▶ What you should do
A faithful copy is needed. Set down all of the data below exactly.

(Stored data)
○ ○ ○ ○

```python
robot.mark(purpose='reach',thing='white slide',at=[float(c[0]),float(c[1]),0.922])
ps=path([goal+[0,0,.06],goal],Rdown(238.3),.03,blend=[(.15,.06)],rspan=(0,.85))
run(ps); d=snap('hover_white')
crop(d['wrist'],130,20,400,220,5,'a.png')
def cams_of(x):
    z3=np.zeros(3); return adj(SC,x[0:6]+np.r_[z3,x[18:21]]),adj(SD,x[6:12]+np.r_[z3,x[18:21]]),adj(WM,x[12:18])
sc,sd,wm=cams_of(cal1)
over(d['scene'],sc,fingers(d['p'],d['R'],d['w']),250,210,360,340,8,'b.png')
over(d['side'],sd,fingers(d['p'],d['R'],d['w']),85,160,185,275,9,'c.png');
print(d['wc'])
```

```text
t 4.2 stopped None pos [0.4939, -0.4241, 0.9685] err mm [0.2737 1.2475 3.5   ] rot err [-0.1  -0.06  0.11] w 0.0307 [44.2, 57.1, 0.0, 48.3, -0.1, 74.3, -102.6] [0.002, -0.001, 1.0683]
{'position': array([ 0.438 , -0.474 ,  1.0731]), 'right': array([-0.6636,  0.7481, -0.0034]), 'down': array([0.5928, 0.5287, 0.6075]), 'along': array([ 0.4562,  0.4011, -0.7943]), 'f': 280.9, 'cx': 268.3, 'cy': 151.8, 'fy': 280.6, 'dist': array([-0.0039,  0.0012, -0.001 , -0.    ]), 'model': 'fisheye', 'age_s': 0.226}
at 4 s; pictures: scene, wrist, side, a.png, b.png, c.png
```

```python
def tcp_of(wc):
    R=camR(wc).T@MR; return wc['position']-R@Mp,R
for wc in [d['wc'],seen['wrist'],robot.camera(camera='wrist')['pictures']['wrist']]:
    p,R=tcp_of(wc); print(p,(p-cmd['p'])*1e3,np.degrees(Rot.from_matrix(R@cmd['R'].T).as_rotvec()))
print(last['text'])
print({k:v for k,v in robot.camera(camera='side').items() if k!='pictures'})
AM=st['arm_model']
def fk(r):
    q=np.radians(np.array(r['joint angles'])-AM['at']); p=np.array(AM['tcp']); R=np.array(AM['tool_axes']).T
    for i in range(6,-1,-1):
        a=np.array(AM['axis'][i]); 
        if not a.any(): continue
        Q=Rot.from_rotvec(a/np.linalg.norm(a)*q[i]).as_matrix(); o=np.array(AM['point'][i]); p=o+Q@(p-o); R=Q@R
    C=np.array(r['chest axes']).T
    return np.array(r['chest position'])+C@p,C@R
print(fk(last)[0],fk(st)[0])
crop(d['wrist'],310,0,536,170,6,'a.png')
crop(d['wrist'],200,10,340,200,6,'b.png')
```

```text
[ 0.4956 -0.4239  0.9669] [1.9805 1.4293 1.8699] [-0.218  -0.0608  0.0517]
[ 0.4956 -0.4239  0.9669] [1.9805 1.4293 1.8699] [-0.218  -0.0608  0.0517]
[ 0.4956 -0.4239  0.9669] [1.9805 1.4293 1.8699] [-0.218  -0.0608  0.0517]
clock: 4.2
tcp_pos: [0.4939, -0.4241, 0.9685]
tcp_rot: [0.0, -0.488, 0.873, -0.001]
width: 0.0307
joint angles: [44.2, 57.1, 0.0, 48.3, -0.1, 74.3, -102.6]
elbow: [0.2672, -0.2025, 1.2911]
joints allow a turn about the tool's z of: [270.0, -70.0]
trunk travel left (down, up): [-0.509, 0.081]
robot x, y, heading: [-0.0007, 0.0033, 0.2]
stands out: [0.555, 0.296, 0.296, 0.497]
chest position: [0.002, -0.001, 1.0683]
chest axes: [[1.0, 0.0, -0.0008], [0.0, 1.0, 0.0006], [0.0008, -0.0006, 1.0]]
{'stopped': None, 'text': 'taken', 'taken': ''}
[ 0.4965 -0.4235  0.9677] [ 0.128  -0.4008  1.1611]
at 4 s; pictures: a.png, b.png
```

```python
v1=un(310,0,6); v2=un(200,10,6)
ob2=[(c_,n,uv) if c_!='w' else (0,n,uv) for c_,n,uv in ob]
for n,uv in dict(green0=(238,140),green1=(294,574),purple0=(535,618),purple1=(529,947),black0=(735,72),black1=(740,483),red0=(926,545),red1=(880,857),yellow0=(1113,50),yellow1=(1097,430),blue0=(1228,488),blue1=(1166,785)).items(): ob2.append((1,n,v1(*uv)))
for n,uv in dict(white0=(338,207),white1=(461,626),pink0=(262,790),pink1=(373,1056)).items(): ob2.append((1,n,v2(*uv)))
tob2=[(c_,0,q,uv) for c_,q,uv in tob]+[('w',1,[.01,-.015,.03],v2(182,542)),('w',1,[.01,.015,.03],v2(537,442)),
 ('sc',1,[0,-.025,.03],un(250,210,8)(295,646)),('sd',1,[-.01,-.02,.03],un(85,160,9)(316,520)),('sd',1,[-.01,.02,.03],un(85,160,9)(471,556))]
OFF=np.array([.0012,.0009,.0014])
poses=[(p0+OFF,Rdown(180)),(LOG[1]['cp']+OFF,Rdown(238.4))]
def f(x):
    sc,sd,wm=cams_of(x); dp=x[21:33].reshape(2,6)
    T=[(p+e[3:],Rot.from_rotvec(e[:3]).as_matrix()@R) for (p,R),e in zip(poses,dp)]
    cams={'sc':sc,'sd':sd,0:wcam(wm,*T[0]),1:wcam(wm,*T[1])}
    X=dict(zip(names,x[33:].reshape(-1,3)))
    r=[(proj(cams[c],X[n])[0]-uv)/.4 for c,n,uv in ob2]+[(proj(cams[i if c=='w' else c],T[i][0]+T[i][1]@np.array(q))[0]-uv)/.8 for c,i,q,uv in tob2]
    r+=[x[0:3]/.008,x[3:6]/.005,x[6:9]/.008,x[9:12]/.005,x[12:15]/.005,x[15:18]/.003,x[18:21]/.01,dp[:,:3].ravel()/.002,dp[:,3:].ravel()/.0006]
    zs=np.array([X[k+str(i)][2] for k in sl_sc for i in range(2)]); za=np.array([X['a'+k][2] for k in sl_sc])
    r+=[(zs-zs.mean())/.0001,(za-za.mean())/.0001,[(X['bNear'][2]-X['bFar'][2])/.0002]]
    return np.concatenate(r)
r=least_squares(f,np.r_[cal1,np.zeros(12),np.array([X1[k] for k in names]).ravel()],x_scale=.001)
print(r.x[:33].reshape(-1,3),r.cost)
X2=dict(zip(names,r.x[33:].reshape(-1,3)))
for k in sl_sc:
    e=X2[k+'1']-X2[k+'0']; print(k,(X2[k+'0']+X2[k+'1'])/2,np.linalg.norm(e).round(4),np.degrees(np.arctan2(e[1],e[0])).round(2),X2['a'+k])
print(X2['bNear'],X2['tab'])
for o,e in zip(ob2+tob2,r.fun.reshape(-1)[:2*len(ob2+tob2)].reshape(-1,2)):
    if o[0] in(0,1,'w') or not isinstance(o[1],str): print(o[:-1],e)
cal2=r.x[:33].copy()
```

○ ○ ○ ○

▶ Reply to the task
```python
robot.mark(purpose='reach',thing='white slide',at=[float(c[0]),float(c[1]),0.922])
ps=path([goal+[0,0,.06],goal],Rdown(238.3),.03,blend=[(.15,.06)],rspan=(0,.85))
run(ps); d=snap('hover_white')
crop(d['wrist'],130,20,400,220,5,'a.png')
def cams_of(x):
    z3=np.zeros(3); return adj(SC,x[0:6]+np.r_[z3,x[18:21]]),adj(SD,x[6:12]+np.r_[z3,x[18:21]]),adj(WM,x[12:18])
sc,sd,wm=cams_of(cal1)
over(d['scene'],sc,fingers(d['p'],d['R'],d['w']),250,210,360,340,8,'b.png')
over(d['side'],sd,fingers(d['p'],d['R'],d['w']),85,160,185,275,9,'c.png');
print(d['wc'])
```

```text
t 4.2 stopped None pos [0.4939, -0.4241, 0.9685] err mm [0.2737 1.2475 3.5   ] rot err [-0.1  -0.06  0.11] w 0.0307 [44.2, 57.1, 0.0, 48.3, -0.1, 74.3, -102.6] [0.002, -0.001, 1.0683]
{'position': array([ 0.438 , -0.474 ,  1.0731]), 'right': array([-0.6636,  0.7481, -0.0034]), 'down': array([0.5928, 0.5287, 0.6075]), 'along': array([ 0.4562,  0.4011, -0.7943]), 'f': 280.9, 'cx': 268.3, 'cy': 151.8, 'fy': 280.6, 'dist': array([-0.0039,  0.0012, -0.001 , -0.    ]), 'model': 'fisheye', 'age_s': 0.226}
at 4 s; pictures: scene, wrist, side, a.png, b.png, c.png
```

```python
def tcp_of(wc):
    R=camR(wc).T@MR; return wc['position']-R@Mp,R
for wc in [d['wc'],seen['wrist'],robot.camera(camera='wrist')['pictures']['wrist']]:
    p,R=tcp_of(wc); print(p,(p-cmd['p'])*1e3,np.degrees(Rot.from_matrix(R@cmd['R'].T).as_rotvec()))
print(last['text'])
print({k:v for k,v in robot.camera(camera='side').items() if k!='pictures'})
AM=st['arm_model']
def fk(r):
    q=np.radians(np.array(r['joint angles'])-AM['at']); p=np.array(AM['tcp']); R=np.array(AM['tool_axes']).T
    for i in range(6,-1,-1):
        a=np.array(AM['axis'][i]); 
        if not a.any(): continue
        Q=Rot.from_rotvec(a/np.linalg.norm(a)*q[i]).as_matrix(); o=np.array(AM['point'][i]); p=o+Q@(p-o); R=Q@R
    C=np.array(r['chest axes']).T
    return np.array(r['chest position'])+C@p,C@R
print(fk(last)[0],fk(st)[0])
crop(d['wrist'],310,0,536,170,6,'a.png')
crop(d['wrist'],200,10,340,200,6,'b.png')
```

```text
[ 0.4956 -0.4239  0.9669] [1.9805 1.4293 1.8699] [-0.218  -0.0608  0.0517]
[ 0.4956 -0.4239  0.9669] [1.9805 1.4293 1.8699] [-0.218  -0.0608  0.0517]
[ 0.4956 -0.4239  0.9669] [1.9805 1.4293 1.8699] [-0.218  -0.0608  0.0517]
clock: 4.2
tcp_pos: [0.4939, -0.4241, 0.9685]
tcp_rot: [0.0, -0.488, 0.873, -0.001]
width: 0.0307
joint angles: [44.2, 57.1, 0.0, 48.3, -0.1, 74.3, -102.6]
elbow: [0.2672, -0.2025, 1.2911]
joints allow a turn about the tool's z of: [270.0, -70.0]
trunk travel left (down, up): [-0.509, 0.081]
robot x, y, heading: [-0.0007, 0.0033, 0.2]
stands out: [0.555, 0.296, 0.296, 0.497]
chest position: [0.002, -0.001, 1.0683]
chest axes: [[1.0, 0.0, -0.0008], [0.0, 1.0, 0.0006], [0.0008, -0.0006, 1.0]]
{'stopped': None, 'text': 'taken', 'taken': ''}
[ 0.4965 -0.4235  0.9677] [ 0.128  -0.4008  1.1611]
at 4 s; pictures: a.png, b.png
```

```python
v1=un(310,0,6); v2=un(200,10,6)
ob2=[(c_,n,uv) if c_!='w' else (0,n,uv) for c_,n,uv in ob]
for n,uv in dict(green0=(238,140),green1=(294,574),purple0=(535,618),purple1=(529,947),black0=(735,72),black1=(740,483),red0=(926,545),red1=(880,857),yellow0=(1113,50),yellow1=(1097,430),blue0=(1228,488),blue1=(1166,785)).items(): ob2.append((1,n,v1(*uv)))
for n,uv in dict(white0=(338,207),white1=(461,626),pink0=(262,790),pink1=(373,1056)).items(): ob2.append((1,n,v2(*uv)))
tob2=[(c_,0,q,uv) for c_,q,uv in tob]+[('w',1,[.01,-.015,.03],v2(182,542)),('w',1,[.01,.015,.03],v2(537,442)),
 ('sc',1,[0,-.025,.03],un(250,210,8)(295,646)),('sd',1,[-.01,-.02,.03],un(85,160,9)(316,520)),('sd',1,[-.01,.02,.03],un(85,160,9)(471,556))]
OFF=np.array([.0012,.0009,.0014])
poses=[(p0+OFF,Rdown(180)),(LOG[1]['cp']+OFF,Rdown(238.4))]
def f(x):
    sc,sd,wm=cams_of(x); dp=x[21:33].reshape(2,6)
    T=[(p+e[3:],Rot.from_rotvec(e[:3]).as_matrix()@R) for (p,R),e in zip(poses,dp)]
    cams={'sc':sc,'sd':sd,0:wcam(wm,*T[0]),1:wcam(wm,*T[1])}
    X=dict(zip(names,x[33:].reshape(-1,3)))
    r=[(proj(cams[c],X[n])[0]-uv)/.4 for c,n,uv in ob2]+[(proj(cams[i if c=='w' else c],T[i][0]+T[i][1]@np.array(q))[0]-uv)/.8 for c,i,q,uv in tob2]
    r+=[x[0:3]/.008,x[3:6]/.005,x[6:9]/.008,x[9:12]/.005,x[12:15]/.005,x[15:18]/.003,x[18:21]/.01,dp[:,:3].ravel()/.002,dp[:,3:].ravel()/.0006]
    zs=np.array([X[k+str(i)][2] for k in sl_sc for i in range(2)]); za=np.array([X['a'+k][2] for k in sl_sc])
    r+=[(zs-zs.mean())/.0001,(za-za.mean())/.0001,[(X['bNear'][2]-X['bFar'][2])/.0002]]
    return np.concatenate(r)
r=least_squares(f,np.r_[cal1,np.zeros(12),np.array([X1[k] for k in names]).ravel()],x_scale=.001)
print(r.x[:33].reshape(-1,3),r.cost)
X2=dict(zip(names,r.x[33:].reshape(-1,3)))
for k in sl_sc:
    e=X2[k+'1']-X2[k+'0']; print(k,(X2[k+'0']+X2[k+'1'])/2,np.linalg.norm(e).round(4),np.degrees(np.arctan2(e[1],e[0])).round(2),X2['a'+k])
print(X2['bNear'],X2['tab'])
for o,e in zip(ob2+tob2,r.fun.reshape(-1)[:2*len(ob2+tob2)].reshape(-1,2)):
    if o[0] in(0,1,'w') or not isinstance(o[1],str): print(o[:-1],e)
cal2=r.x[:33].copy()
```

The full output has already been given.